La désignation des binationaux inquiète... car elle introduit une différence de traitements entre les citoyens européens, selon qu’ils ont ou non également la nationalité iranienne, syrienne..
La diplomatie européenne et des dizaines d'ONG font pression sur le Congrès américain, jugeant "discriminatoire" le projet des élus d'interdire aux Français et d'autres Européens s'étant rendus en Irak, Syrie, Iran ou Soudan de venir sans visa aux Etats-Unis.
La loi ciblerait aussi les voyageurs qui ont la double nationalité avec ces quatre pays, considérés à risque par les Etats-Unis, même s'ils n'y sont jamais allés. Par exemple, un Franco-Syrien ou un Belgo-Iranien.
Le nombre de voyageurs concernés est vraisemblablement faible mais, inquiètes de ce possible précédent, les associations et l'Union européenne se mobilisent depuis plusieurs jours dans l'espoir de faire amender la mesure avant son adoption finale par le Congrès.
Les élus américains estiment que le programme d'exemption de visas, dont bénéficient 38 pays riches surtout européens, contient des failles de sécurité, puisque leurs ressortissants n'ont pas à se rendre dans un consulat américain pour obtenir un visa avant de prendre un avion pour New York ou Los Angeles.
La seule formalité pour le voyageur est le formulaire biographique en ligne Esta.
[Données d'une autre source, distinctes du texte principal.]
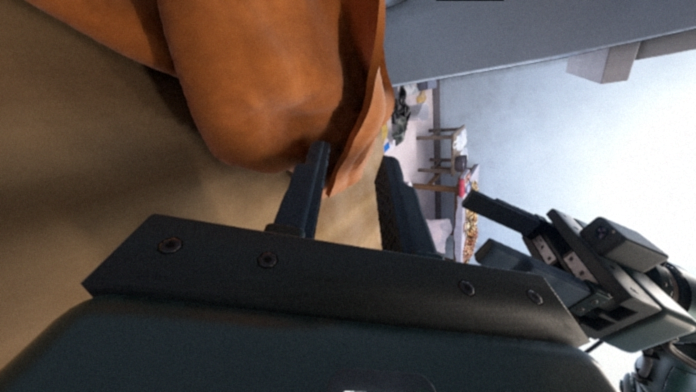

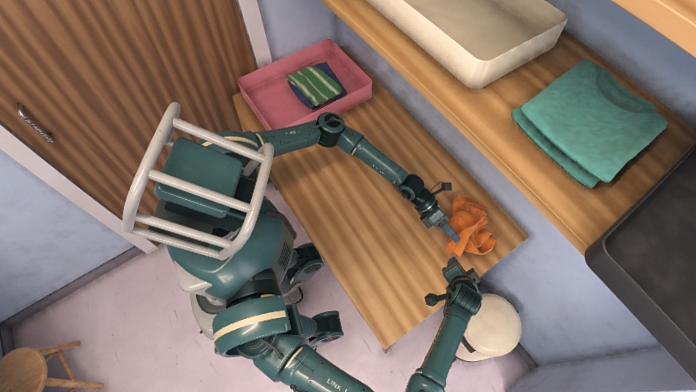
L'allégeance de milliers de "takfiristes" européens, et notamment français et belges, au groupe Etat islamique (EI) fait craindre que l'un d'eux utilise son
passeport pour venir commettre des attentats sur le territoire américain. Car les listes noires américaines d'interdiction d'entrée aux Etats-Unis n'incluent
pas forcément l'ensemble de ces Européens fidèles à l'EI.
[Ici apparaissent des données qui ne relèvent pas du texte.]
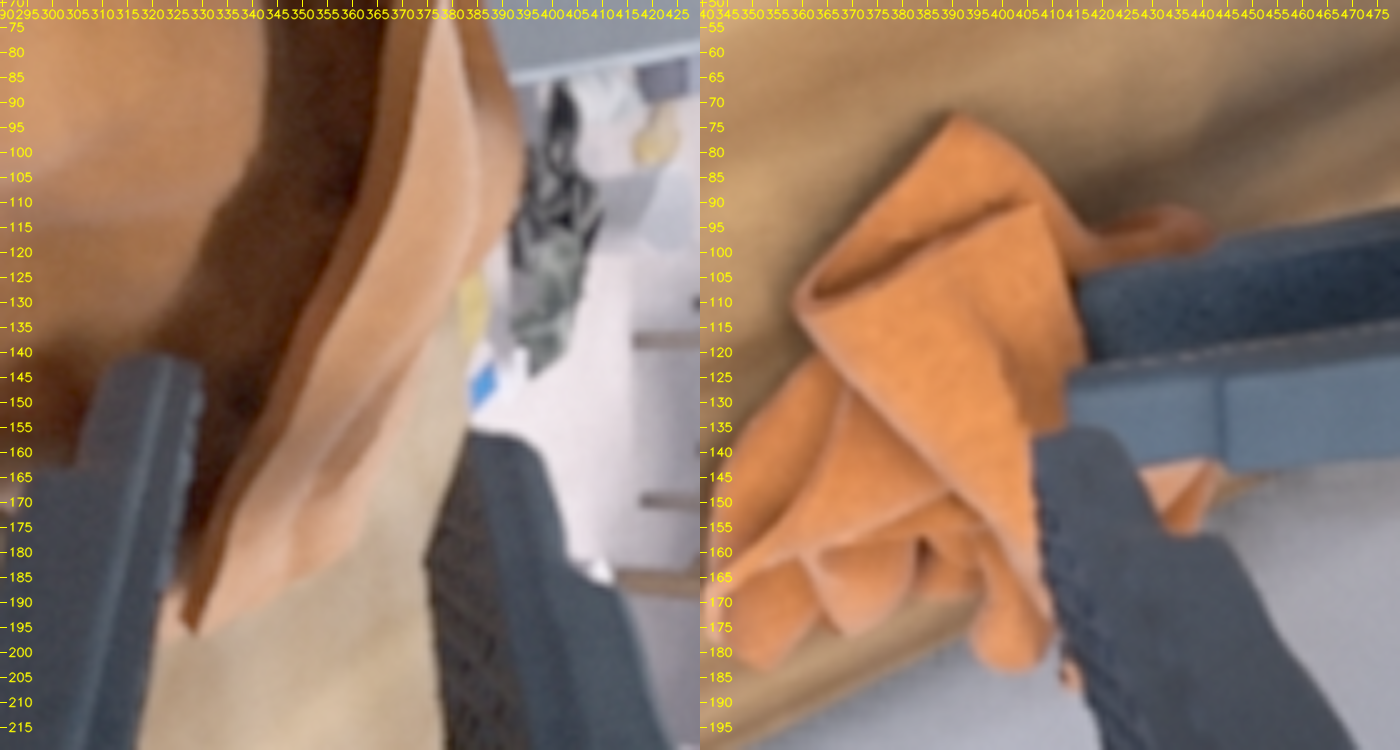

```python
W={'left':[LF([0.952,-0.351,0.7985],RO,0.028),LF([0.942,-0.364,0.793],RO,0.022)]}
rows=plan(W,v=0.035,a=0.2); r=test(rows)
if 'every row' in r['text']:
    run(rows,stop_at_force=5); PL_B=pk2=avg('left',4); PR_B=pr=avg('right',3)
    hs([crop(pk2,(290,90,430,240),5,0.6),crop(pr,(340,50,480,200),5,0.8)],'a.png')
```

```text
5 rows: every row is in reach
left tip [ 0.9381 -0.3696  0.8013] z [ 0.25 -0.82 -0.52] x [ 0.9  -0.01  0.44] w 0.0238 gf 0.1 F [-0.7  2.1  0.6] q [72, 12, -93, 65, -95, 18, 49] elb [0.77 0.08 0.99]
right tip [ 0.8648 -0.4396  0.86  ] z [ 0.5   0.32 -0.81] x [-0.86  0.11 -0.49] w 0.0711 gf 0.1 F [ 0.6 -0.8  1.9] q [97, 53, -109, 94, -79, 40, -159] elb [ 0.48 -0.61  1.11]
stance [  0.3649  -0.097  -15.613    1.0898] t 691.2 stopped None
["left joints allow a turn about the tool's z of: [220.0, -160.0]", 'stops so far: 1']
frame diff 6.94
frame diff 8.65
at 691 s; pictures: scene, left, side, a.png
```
La Chambre des représentants, avec le soutien de la Maison Blanche, a donc adopté cette semaine une proposition de loi qui requerrait l'obtention d'un visa pour les ressortissants des 38 pays partenaires qui se seraient rendus en Irak, Syrie, Iran, Soudan ou d'autres pays désignés comme à risque par l'exécutif depuis mars 2011 --même les travailleurs humanitaires et les diplomates.
Ces voyageurs ne seront pas empêchés de venir aux Etats-Unis, mais au lieu de simplement remplir depuis chez eux le formulaire Esta, ils devront obtenir un visa, ce qui implique de se rendre dans un consulat américain, une procédure qui prend généralement plusieurs semaines.
Réciprocité
"Nous vous exhortons à vous opposer à l'insertion de toute mesure qui ferait de certaines nationalités des boucs-émissaires, attisant les flammes d'une exclusion discriminatoire", ont écrit jeudi 76 organisations américaines dans une lettre aux dirigeants parlementaires, dont la grande association de défense des libertés ACLU, et de nombreuses association représentant des Américains d'origine étrangère.
"Il n'y a aucune preuve que les citoyens des pays du programme d'exemption qui ont la double nationalité avec ces quatre pays ont plus de risques de commettre des actes terroristes contre les Etats-Unis", plaident les ONG.
A Washington, c'est David O'Sullivan ambassadeur de l'Union européenne, dont 23 des 28 pays membres bénéficient de l'exemption, qui suit le dossier.
David O'Sullivan, avec la prudence diplomatique requise, ne prononce pas le mot de "discrimination" mais n'hésite pas à parler de mesure "contre-productive". Il regrette que le texte inscrive dans le marbre de la loi certains pays et nationalités, un cadre trop rigide qui, selon lui, n'améliorera pas la sécurité.
La désignation des binationaux inquiète le diplomate, car elle introduit une différence de traitements entre les citoyens européens, selon qu'ils ont ou non également la nationalité iranienne, syrienne...
"Au fait, c'est comme ça que les Américains nous demandent de traiter leurs ressortissants, car il y a aussi des Américains qui ont la double nationalité", lâche l'ambassadeur à l'AFP.
En filigrane, il sous-entend que la décision américaine pourrait susciter des représailles de la part de l'Union européenne, car il rappelle que la
commission doit justement rendre un rapport d'ici avril 2016 sur la réciprocité du programme d'exemption de visas, dont sont exclus cinq pays de l'UE (Bulgarie, Chypre, Croatie, Pologne, Roumanie).
Le texte adopté par la Chambre cette semaine doit encore passer par le Sénat. De source sénatoriale, il est "probable" qu'il soit intégré à l'immense loi de finances qui doit être adoptée avant mercredi.
Les négociations, très imprévisibles, se poursuivaient vendredi en coulisses sur la forme finale de la réforme. Les ONG réclament des exemptions professionnelles, notamment pour les travailleurs humanitaires et les journalistes.
L'ambassadeur européen espère que le Congrès ne se précipitera pas et prendra le temps de la réflexion, au moins jusqu'en janvier.